Whilst the structure and content of our physical mail deliveries is changing with a greater volume of parcels and packages, transactional mail remains a constant. Herein lies its value: we might opt out of receiving advertising material through our doors, or prefer to receive offers and vouchers online, but research proves that we still want to receive our transactional documents in physical format. A new study1 from international research company Toluna questioned 7000 consumers worldwide, and found that 52% of respondents said they needed the option to receive printed documents, bills, tax forms and other transactional items because they provide a more permanent record. 51% of respondents in an InfoTrends survey2 really valued their transactional mail as a reminder to make payment, and looking forward to 2019, 59% of bills and statements are still forecast to be delivered on paper.

We appreciate the credibility, integrity and security of print on paper. Toluna’s research found that respondents across all age groups showed a strong preference for printed documents, with 80% preferring to read print on paper than from a screen. We value its tangibility: 79% of people surveyed said they enjoyed the tactile experience of paper and print.
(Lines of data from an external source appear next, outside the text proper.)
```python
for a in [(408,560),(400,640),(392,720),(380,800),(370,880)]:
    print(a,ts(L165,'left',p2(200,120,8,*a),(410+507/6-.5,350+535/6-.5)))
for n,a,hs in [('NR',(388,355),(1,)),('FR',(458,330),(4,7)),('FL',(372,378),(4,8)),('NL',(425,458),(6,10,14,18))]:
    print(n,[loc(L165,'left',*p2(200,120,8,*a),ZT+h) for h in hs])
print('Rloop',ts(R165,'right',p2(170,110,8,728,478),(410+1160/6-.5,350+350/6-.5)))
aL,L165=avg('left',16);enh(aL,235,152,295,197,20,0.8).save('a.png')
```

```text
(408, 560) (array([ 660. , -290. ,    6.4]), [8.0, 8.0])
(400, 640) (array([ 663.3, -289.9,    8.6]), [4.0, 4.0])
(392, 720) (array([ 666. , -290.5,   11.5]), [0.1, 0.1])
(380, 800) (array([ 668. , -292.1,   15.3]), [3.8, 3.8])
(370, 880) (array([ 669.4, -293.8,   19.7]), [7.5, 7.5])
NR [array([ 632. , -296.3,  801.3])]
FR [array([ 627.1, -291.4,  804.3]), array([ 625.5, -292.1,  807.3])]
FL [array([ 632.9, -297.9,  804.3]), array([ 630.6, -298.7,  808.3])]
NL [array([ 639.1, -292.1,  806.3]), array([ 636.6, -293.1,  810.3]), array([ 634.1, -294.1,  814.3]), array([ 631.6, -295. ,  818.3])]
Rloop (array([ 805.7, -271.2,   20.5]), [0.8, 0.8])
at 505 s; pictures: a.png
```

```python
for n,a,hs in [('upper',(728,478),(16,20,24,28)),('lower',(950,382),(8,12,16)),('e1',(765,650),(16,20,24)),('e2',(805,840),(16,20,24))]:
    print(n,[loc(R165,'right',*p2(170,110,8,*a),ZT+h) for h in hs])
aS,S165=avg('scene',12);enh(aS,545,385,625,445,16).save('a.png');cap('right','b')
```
Organisations are responding to this consumer preference and market opportunity by sending personalised, engaging transactional mail which includes relevant, meaningful marketing messages. Now, the ability to do this isn’t a privilege reserved for large-scale mailing operations but is a strategy available to all. This is the result of high-performance print and mail technologies -right-sized to fit a diversity of businesses, levelling the playing field and creating new opportunities for businesses to become world-class. For some, it could become a new revenue stream as InfoTrends’ study reveals that 59% of consumers would be in favour of providers using part of the space on the bill for relevant advertising.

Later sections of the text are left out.